A Germanwings Airbus A320 crashed near Barcelonette, France, on March 24 on a scheduled flight from Barcelona to Dusseldorf. A total of 150 people were on board, including six crewmembers.

The aircraft, operating as flight 4U 9525, took off from Barcelona at 10:01 a.m. local time. The A320 then climbed to its cruising altitude of 38,000 ft., which it reached at 10:29 a.m., according to data released by aircraft tracking specialists flightradar24. Two min. later, the aircraft started a descent to its last recorded altitude of 6,800 ft., which it reached 10 min. later. The A320 also made a slight left turn before crashing at 10:40 a.m.
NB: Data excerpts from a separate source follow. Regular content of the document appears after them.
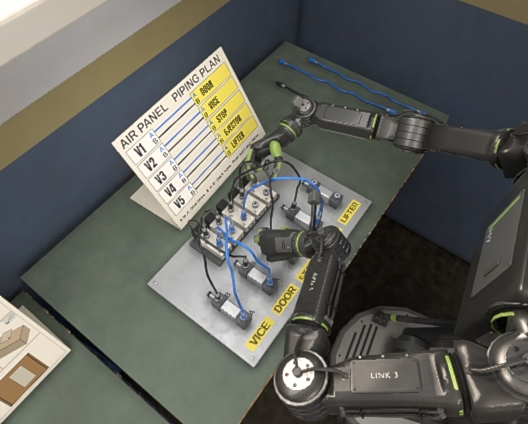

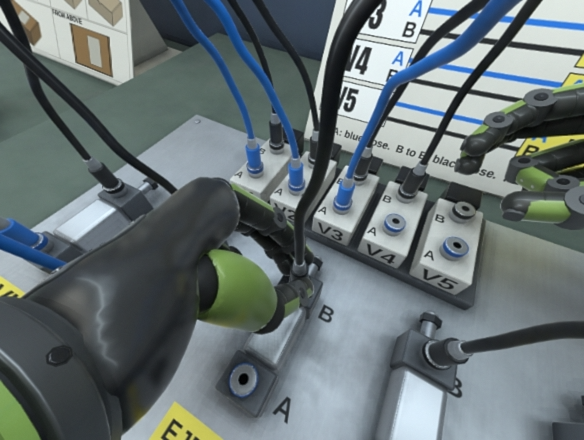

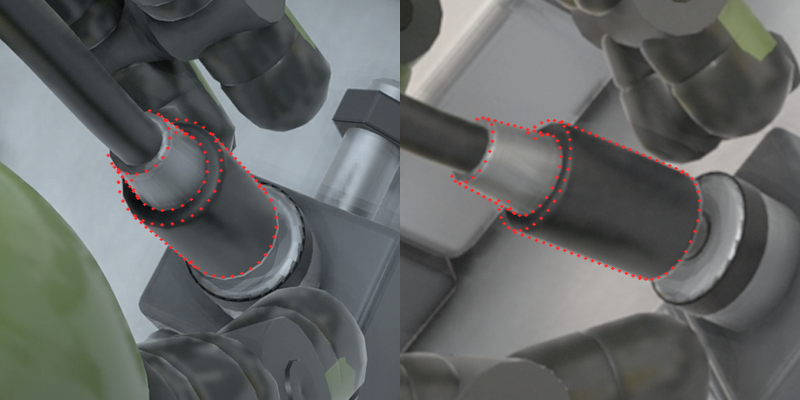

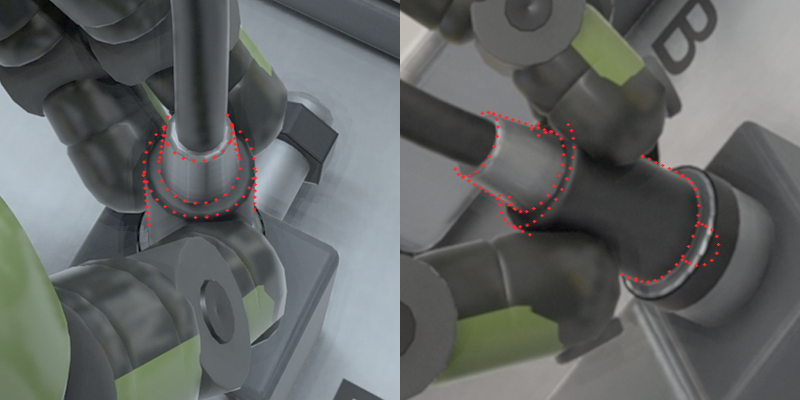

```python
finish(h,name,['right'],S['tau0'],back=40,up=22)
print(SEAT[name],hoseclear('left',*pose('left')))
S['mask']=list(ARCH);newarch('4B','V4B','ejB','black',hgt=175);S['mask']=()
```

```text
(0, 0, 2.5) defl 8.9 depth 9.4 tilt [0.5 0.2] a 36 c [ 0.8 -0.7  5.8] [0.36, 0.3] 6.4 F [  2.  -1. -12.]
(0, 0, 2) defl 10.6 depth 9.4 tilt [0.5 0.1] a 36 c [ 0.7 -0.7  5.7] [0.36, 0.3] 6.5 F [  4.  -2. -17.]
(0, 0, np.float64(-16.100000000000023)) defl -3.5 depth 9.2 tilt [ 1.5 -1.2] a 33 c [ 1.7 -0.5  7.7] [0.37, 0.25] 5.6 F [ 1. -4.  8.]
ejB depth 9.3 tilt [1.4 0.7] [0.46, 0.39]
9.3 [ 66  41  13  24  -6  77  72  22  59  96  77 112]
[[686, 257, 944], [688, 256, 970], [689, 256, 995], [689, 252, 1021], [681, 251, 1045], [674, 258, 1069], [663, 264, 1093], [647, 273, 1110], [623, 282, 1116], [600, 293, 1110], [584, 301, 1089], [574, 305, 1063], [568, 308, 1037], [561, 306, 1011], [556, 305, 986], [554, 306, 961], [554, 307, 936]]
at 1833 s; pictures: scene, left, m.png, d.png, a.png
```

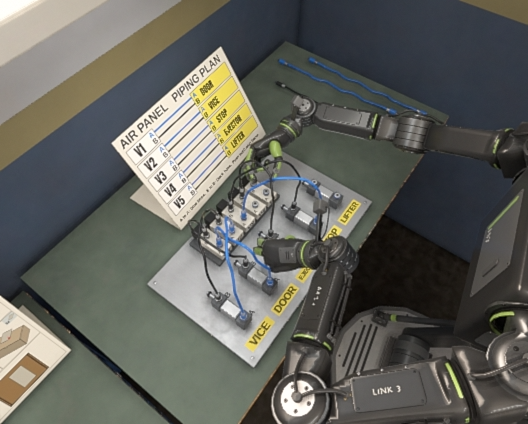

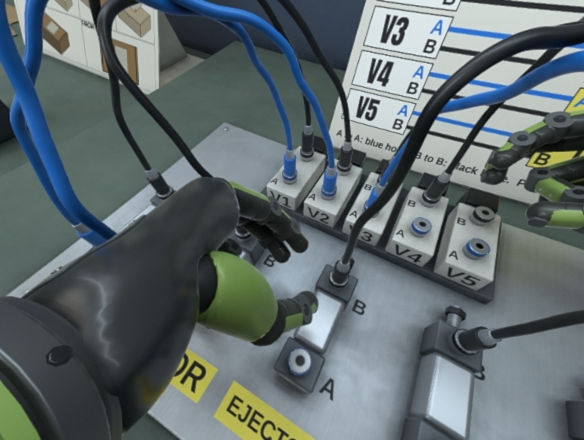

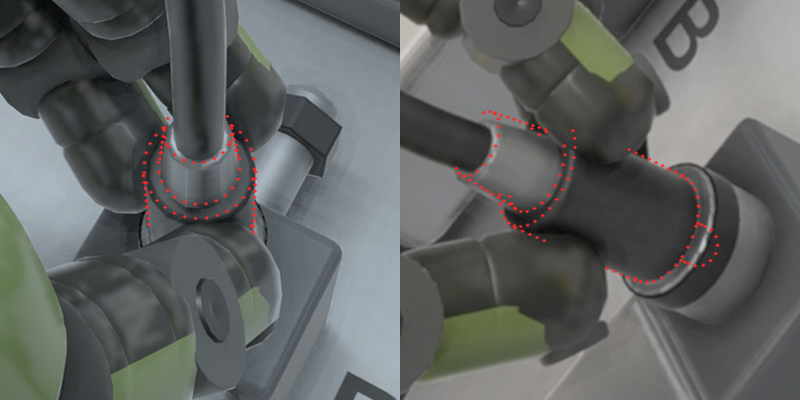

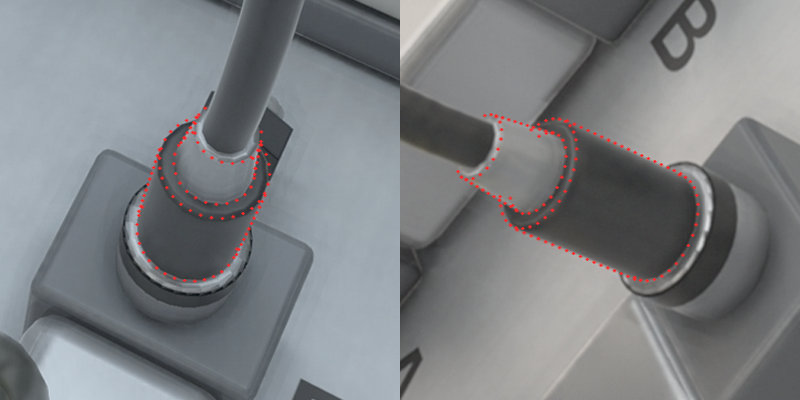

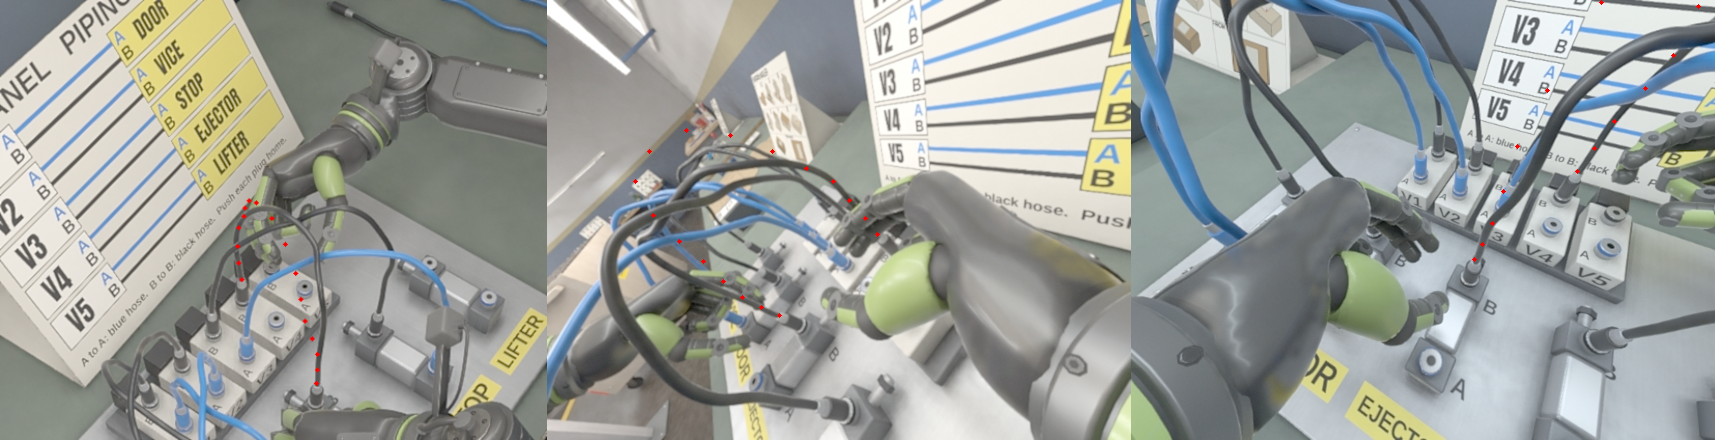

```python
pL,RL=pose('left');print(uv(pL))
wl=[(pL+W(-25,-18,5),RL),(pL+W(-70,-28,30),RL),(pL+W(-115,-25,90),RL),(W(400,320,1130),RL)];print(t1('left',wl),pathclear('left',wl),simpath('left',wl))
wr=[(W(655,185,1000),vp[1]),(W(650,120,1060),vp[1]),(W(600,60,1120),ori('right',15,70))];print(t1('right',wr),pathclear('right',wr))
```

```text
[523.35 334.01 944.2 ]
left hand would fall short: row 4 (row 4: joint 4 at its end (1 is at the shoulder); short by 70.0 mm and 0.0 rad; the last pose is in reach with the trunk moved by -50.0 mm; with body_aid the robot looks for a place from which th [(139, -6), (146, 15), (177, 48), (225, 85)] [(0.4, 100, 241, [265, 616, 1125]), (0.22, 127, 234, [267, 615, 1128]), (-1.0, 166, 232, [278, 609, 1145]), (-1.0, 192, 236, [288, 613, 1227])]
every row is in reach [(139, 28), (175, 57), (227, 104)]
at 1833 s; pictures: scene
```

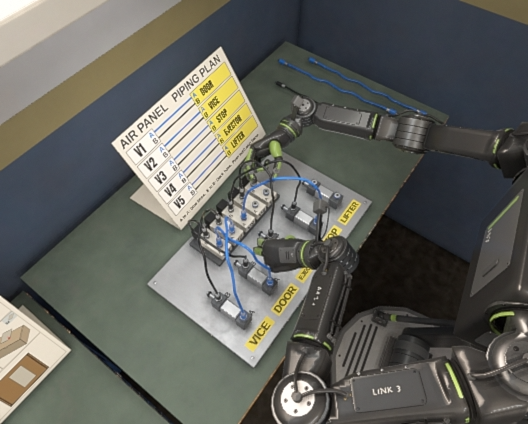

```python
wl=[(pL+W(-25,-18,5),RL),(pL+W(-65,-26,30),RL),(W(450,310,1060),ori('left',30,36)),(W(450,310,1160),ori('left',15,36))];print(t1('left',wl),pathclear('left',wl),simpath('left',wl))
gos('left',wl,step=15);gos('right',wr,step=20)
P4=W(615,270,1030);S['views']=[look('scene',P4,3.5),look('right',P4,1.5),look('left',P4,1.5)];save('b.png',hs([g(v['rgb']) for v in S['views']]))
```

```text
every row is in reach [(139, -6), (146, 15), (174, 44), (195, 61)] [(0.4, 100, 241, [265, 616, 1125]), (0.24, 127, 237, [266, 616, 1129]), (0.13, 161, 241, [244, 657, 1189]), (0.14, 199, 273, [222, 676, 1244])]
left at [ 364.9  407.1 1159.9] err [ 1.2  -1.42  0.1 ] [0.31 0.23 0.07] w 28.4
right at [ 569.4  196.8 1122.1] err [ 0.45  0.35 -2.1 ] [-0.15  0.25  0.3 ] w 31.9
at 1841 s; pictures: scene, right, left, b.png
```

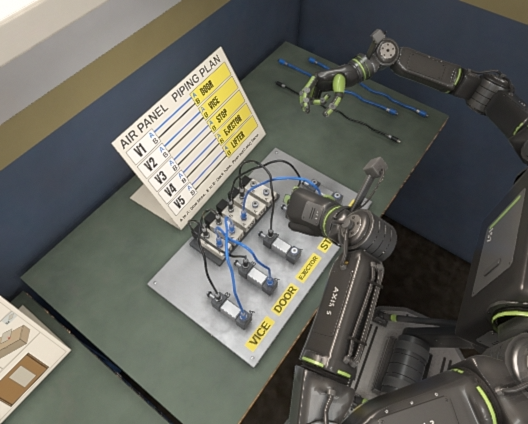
There has not yet been any official communication from Germanwings or its parent Lufthansa on more details of the accident. Lufthansa CEO Carsten Spohr said “we do not yet know what has happened to flight 4U 9525. Our deepest sympathy goes to the families and friends of our passengers and crew on 4U 9525. If our fears are confirmed this is a dark day for Lufthansa.”

The aircraft, registered as D-AIPX, was delivered new to Lufthansa in February 1991. It was transferred to the group’s newly created low-cost unit Germanwings in 2003, but returned to Lufthansa’s fleet in 2004. As part of the transfer of all Lufthansa direct services to the low-cost unit, the aircraft was moved back to the airline last year. Germanwings has not published details about flight hours and cycles. Aviation Week’s fleet database lists the aircraft as having about 58,000 flight hours and 46,500 cycles.

Germanwings had never before had an accident.

Lufthansa’s last fatal accident involved another one of its Airbus A320s registered as D-AIPN. The aircraft overshot the runway upon landing at Warsaw’s Chopin International Airport on Sept. 14, 1993. Two people on board died.